The engineer building railways in the Gulf could have built ours. The scientist advancing research abroad could have strengthened Philippine innovation. The entrepreneur creating jobs overseas could have created them in Davao, Cebu, or Manila.

We rightly honor overseas Filipinos as national heroes. But perhaps the more difficult question is why the nation still depends on exporting both its families and its finest talent simply to keep itself afloat.

The reform we never made

Remittances have become more than an economic lifeline. They have become a political safety net. Every year, billions of dollars keep flowing despite weak governance, poor infrastructure, failing institutions, and endless political theater.

OFWs quietly absorb the shocks that years of bad policies should have inflicted on those responsible. In effect, they subsidize government incompetence — not to mention their corruption — allowing too many of our leaders to remain complacent. So complacent, it’s bordering on the criminal.

Our Asian neighbors once faced similar challenges. South Korea, Taiwan, and later China also exported workers. The difference was that they never intended to export them forever. Labor migration was a bridge, not a destination. They invested in education, built industries, modernized infrastructure, strengthened institutions, and created opportunities that drew their people home.

Their objective was never simply to produce world-class citizens. It was to build world-class countries worthy of them.

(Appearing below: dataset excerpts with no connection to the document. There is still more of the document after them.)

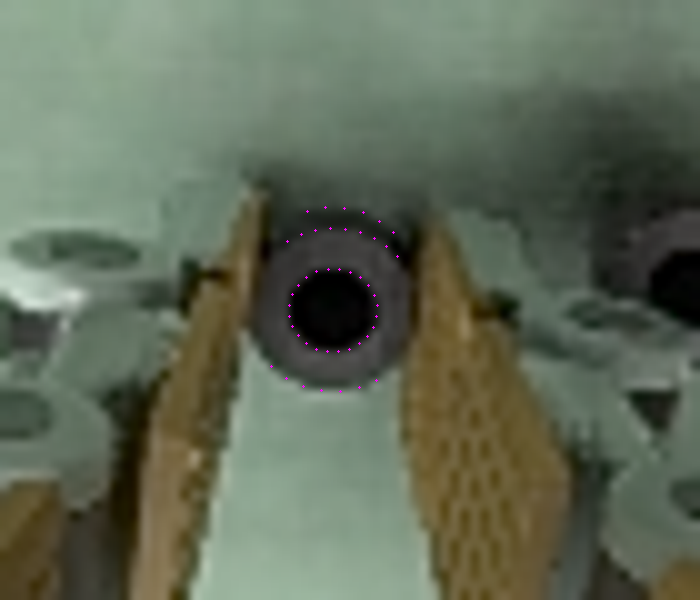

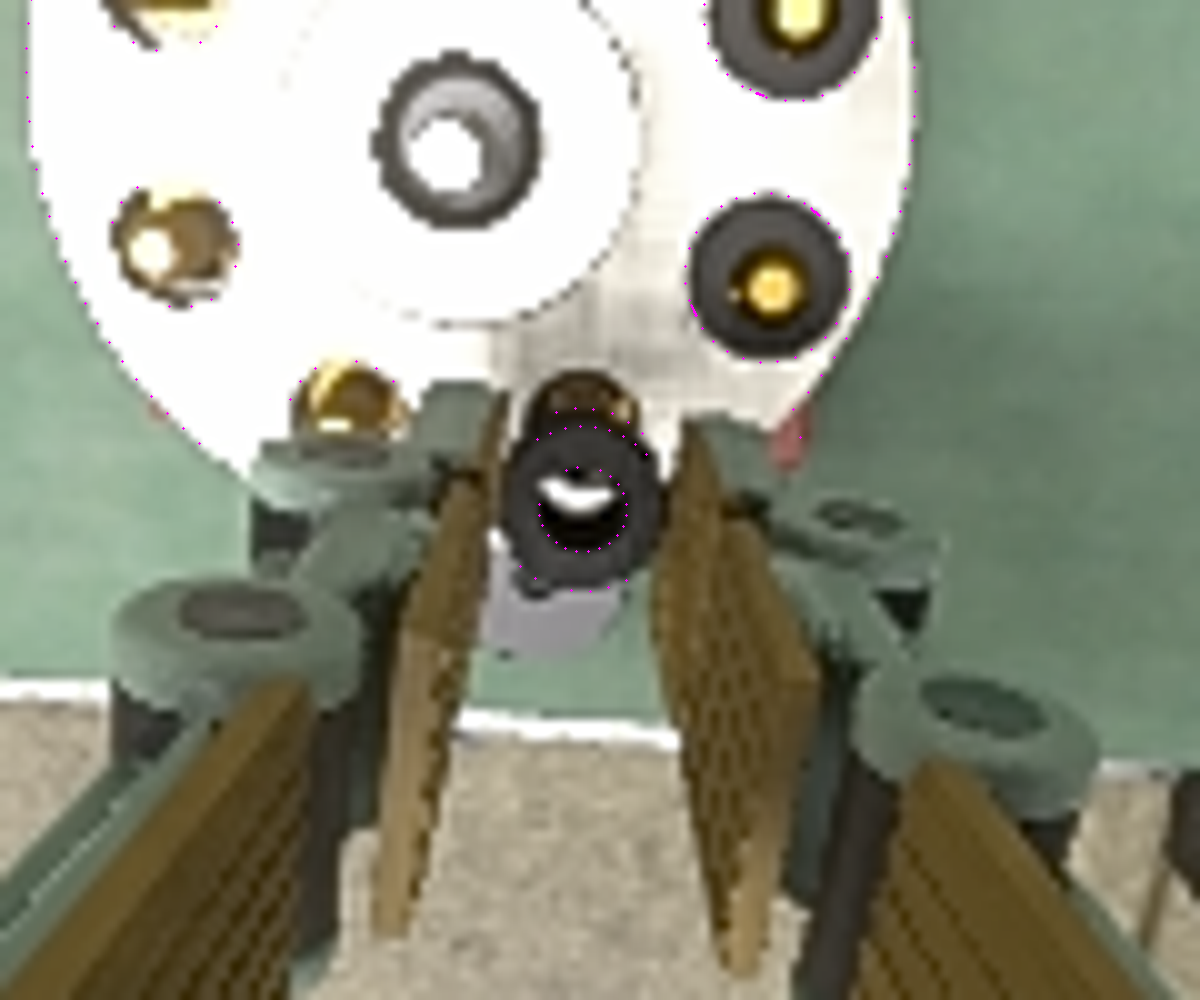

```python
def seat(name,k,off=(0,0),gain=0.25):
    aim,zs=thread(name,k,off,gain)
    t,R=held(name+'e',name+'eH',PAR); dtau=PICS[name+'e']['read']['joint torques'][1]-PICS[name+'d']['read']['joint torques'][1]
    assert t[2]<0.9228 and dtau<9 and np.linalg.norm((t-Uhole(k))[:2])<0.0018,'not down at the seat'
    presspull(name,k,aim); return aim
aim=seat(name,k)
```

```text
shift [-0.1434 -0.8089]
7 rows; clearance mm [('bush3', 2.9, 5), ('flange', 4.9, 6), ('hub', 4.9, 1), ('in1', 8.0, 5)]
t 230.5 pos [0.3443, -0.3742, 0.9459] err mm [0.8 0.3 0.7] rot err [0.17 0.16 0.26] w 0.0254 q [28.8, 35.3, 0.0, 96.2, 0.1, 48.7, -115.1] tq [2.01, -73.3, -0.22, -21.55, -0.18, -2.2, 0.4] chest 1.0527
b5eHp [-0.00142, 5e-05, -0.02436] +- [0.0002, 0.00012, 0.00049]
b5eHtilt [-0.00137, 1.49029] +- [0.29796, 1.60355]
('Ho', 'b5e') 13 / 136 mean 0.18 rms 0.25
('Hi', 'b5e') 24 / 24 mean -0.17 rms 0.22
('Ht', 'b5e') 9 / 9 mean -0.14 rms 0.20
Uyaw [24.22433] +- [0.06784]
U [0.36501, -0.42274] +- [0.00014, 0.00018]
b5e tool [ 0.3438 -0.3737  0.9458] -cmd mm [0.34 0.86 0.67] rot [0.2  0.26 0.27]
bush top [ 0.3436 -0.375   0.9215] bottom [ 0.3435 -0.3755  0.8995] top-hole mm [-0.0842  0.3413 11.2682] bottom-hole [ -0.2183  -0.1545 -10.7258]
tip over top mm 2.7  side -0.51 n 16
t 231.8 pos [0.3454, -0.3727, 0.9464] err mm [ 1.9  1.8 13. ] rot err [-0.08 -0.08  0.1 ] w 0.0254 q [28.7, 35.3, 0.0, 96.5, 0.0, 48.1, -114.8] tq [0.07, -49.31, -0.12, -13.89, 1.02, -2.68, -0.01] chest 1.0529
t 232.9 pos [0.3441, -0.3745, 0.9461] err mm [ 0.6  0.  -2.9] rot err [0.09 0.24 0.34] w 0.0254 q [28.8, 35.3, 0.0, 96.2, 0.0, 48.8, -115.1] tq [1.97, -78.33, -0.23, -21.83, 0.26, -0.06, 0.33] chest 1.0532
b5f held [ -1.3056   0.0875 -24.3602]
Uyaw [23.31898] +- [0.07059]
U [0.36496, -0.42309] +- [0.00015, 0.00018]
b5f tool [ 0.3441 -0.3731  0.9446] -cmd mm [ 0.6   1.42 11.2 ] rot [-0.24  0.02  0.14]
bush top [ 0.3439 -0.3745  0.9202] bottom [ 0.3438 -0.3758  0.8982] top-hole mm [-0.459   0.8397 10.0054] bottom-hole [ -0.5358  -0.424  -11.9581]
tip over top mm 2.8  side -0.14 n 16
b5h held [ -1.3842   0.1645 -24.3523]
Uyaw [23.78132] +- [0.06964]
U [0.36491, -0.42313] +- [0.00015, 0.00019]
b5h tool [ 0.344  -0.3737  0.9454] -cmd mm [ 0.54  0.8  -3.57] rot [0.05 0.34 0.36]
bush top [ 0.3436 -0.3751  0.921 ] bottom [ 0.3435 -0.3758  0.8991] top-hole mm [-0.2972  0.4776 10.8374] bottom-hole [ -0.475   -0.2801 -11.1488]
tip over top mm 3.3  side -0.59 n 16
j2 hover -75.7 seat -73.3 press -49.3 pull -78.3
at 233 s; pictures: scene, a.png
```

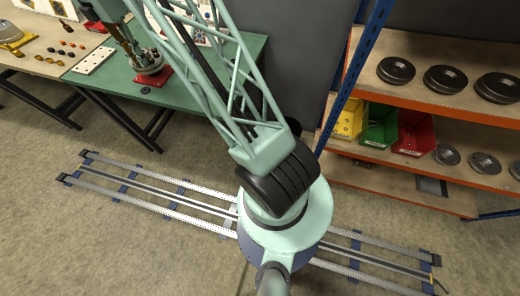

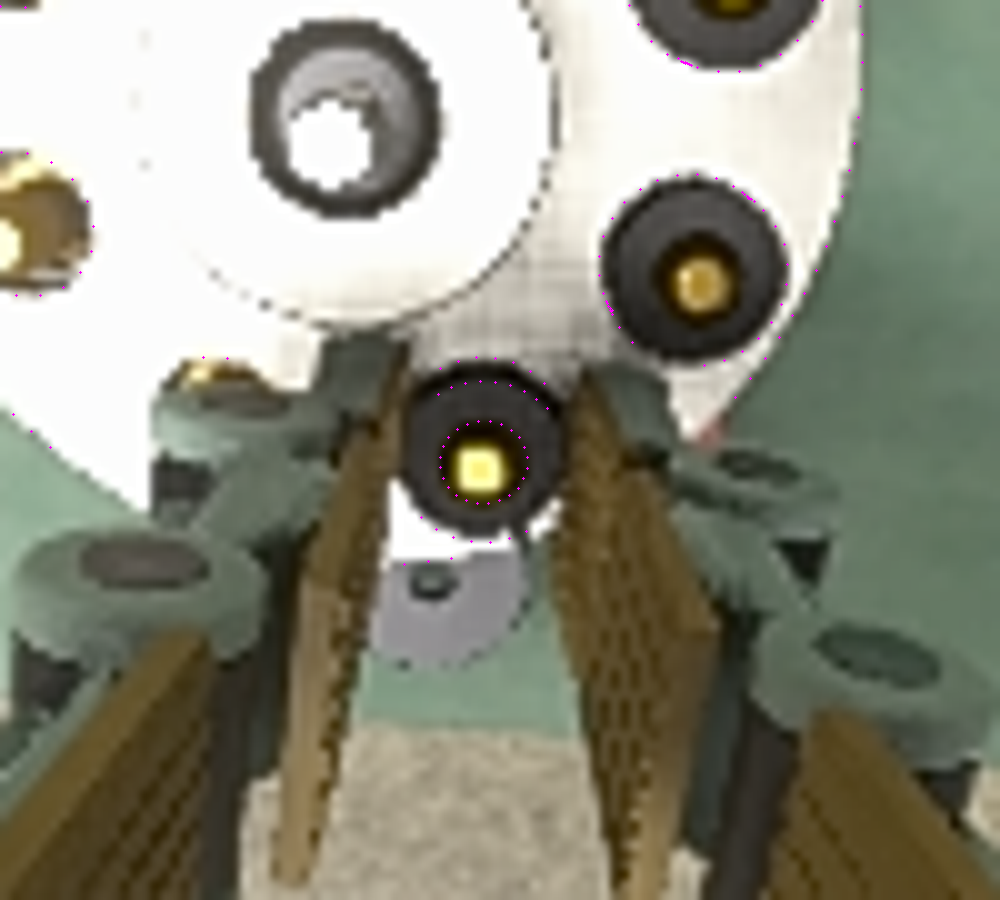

The Philippines succeeded in producing globally competitive Filipinos. Our enduring failure has been political. We built a system that exports talent instead of attracting it home, then mistakes the remittances they send back for evidence that the system is working.

Building a nation that deserves its people

The Philippines has never lacked talent, but it has lacked institutions capable of rewarding, retaining, and multiplying that talent. Filipinos excel in multinational corporations, research laboratories, universities, hospitals, boardrooms, and governments around the world. Producing excellence has never been our weakness. Building a country where excellence can flourish has.

That demands far more than respectable GDP growth. It requires competent governance, strong institutions, long-term planning, and a genuine meritocracy that rewards ability rather than political pedigree. Above all, it requires leaders willing to build the next generation instead of merely surviving the next election.

Remittances: Blessing, necessity, and trap

Nothing diminishes the heroism of overseas Filipinos. They have sustained families, rescued the economy during repeated crises, and earned the gratitude of an entire nation. But gratitude is not a development strategy.

The real question is not whether Filipinos should be free to work abroad; they always should. The question is why millions still have to leave simply to grab the opportunities they deserve.

For decades, remittances have kept the economy afloat while quietly insulating governments from the consequences of weak governance. They have financed consumption, softened economic shocks, and postponed reforms that should have been undertaken long ago.

The world has already rendered its verdict on the Filipino. We can compete with the best anywhere on earth. The only unanswered question is whether the Philippines can finally build a nation worthy of keeping its own people.

Until that day comes, every departing plane will remain both a tribute to Filipino excellence — and an indictment of the state that could not persuade its finest sons and daughters to stay.